According to the American Association of Colleges of Osteopathic Medicine, osteopathic medicine is a distinctive form of medical care founded on the philosophy that all body systems are interrelated and dependent on one another for good health. The philosophy was developed in 1874 by Dr. Andrew Taylor Still who pioneered the concept of wellness and recognized the importance of treating illness within the context of the whole body.

Dr. Dady explained that osteopathic physicians (DOs) consider environmental and psychological factors in addition to physiological signs and symptoms to determine not just the diagnosis, but a long term course of action that can strengthen and sustain the body’s natural defenses.
She continued by saying that an important aspect of training is that  it is no longer enough to fight disease,  now it is about promoting overall health.

Though Dr. Dady is not an osteopathic physician herself, assisting students in their medical school pursuit is something she feels very close to.

As an undergrad, she had high hopes of becoming a pediatrician, but was struggling with the required science courses.  Like any good student, she spoke with her advisor about her difficulties, but quickly learned that not only was he insensitive to her situation, but was limited in the guidance he could provide her.  I then lost my confidence and decided to pursue another graduate degree.

“At first, I thought that the decision to pursue a degree in education rather than pediatrics would take me far away from healthcare,” she said. “Ironically, ever since then, I have been placed in positions of administration that help to guide other minorities into healthcare or provide them with the guidance necessary to make such decisions.”
She maintained that not having someone to provide the guidance at that time  has helped to educate her tremendously about the pitfalls that minority students might encounter on the journey towards becoming a health professional.  Essentially she has   identified what  did not work for her and uses it to make it work for others.
Dr. Dady recently completed her doctoral degree in higher education with a focus on leadership, management and policy.
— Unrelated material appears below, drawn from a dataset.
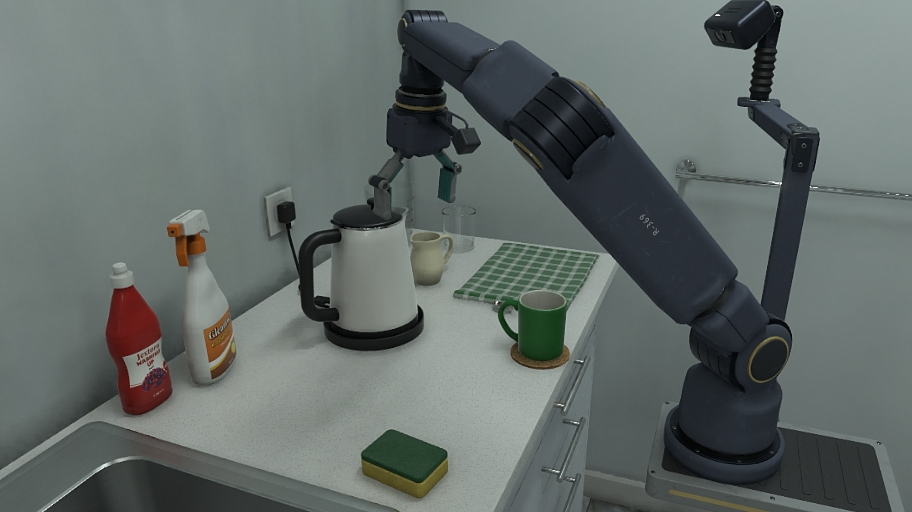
As Dean of Student Affairs, Dr. Dady is looking forward to maximizing and strengthening TouroCOM’S programs and partnerships.

Some of those partnerships include:

MedAchieve Scholars Program – An after-school enrichment program serving high school students in Harlem who are interested in pursuing a career in medicine. During the year, the high school students receive medically-centered lectures and laboratories that are taught by the students at TouroCOM. It was created in 2012.
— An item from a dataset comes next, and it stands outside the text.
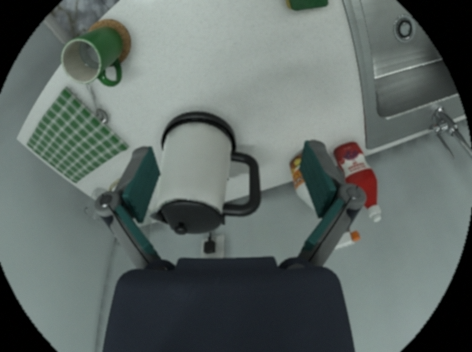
Mentoring in Medicine –  TouroCOM is a proud partner of Mentoring in Medicine.  Mentoring In Medicine (MIM) is a nonprofit organization whose goal is to create a system of mentorship, academic enrichment, leadership development and civic engagement for underrepresented minority youth. Mentoring in Medicine helps students create a strategic plan for graduation from health professional and advanced science training.
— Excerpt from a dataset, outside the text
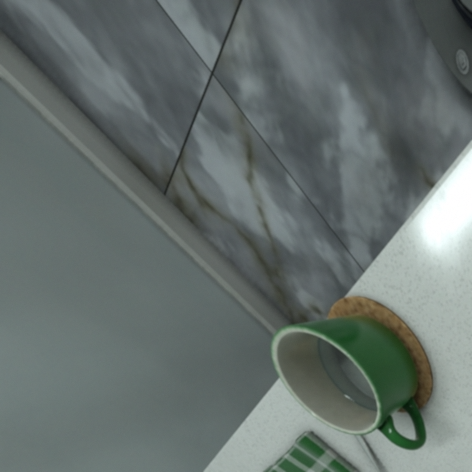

TouroCOM also offers a one-year program entitled “Masters to DO,” which allows students the opportunity to strengthen science courses and review what it’s like to be in medical school. The program gives students the opportunity to attend science courses alongside the DO students. If at the end of the first year students meet certain requirements, they will be given a provisional acceptance into medical school.The application does require specific undergrad course work, MCAT scores, GPA and other achievements and personal qualities that demonstrate desire to become a health practitioner.

“We are located in the heart of Harlem and there are opportunities for students looking to pursue a career in medicine,” said Dr. Dady.

When asked how she felt about being honored in this issue of The Harlem Times, she described it as “surreal.”

“Getting here has been an amazing journey,’ but to be acknowledged in The Harlem Times for Women’s History Month, it’s a recognition that I don’t take lightly,” said Dr. Dady. “Once again, I am grateful.”